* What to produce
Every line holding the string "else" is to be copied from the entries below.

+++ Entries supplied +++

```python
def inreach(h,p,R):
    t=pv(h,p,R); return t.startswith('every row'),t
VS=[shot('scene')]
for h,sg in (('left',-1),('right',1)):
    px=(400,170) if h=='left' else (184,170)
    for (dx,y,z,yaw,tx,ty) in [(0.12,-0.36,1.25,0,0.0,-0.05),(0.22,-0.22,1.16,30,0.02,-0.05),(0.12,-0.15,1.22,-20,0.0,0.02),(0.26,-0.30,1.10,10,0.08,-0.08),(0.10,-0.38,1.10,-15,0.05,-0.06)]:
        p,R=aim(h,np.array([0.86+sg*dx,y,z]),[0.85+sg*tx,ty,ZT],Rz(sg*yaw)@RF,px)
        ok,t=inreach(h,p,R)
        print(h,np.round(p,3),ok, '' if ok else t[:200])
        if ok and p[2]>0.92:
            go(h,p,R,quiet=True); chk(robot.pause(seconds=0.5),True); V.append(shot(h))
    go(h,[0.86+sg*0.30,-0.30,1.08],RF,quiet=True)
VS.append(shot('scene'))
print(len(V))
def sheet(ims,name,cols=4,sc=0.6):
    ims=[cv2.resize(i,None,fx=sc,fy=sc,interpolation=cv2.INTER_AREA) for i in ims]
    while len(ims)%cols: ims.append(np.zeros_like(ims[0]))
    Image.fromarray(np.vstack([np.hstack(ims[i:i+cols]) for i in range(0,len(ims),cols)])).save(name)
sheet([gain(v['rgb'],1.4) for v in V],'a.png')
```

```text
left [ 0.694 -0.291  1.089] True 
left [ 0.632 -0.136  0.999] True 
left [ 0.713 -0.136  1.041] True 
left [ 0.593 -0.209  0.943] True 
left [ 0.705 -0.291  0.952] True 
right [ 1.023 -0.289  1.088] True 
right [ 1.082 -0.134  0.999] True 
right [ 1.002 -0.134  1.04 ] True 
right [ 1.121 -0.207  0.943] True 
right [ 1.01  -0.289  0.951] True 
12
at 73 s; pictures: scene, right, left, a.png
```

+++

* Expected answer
    px=(400,170) if h=='left' else (184,170)
        print(h,np.round(p,3),ok, '' if ok else t[:200])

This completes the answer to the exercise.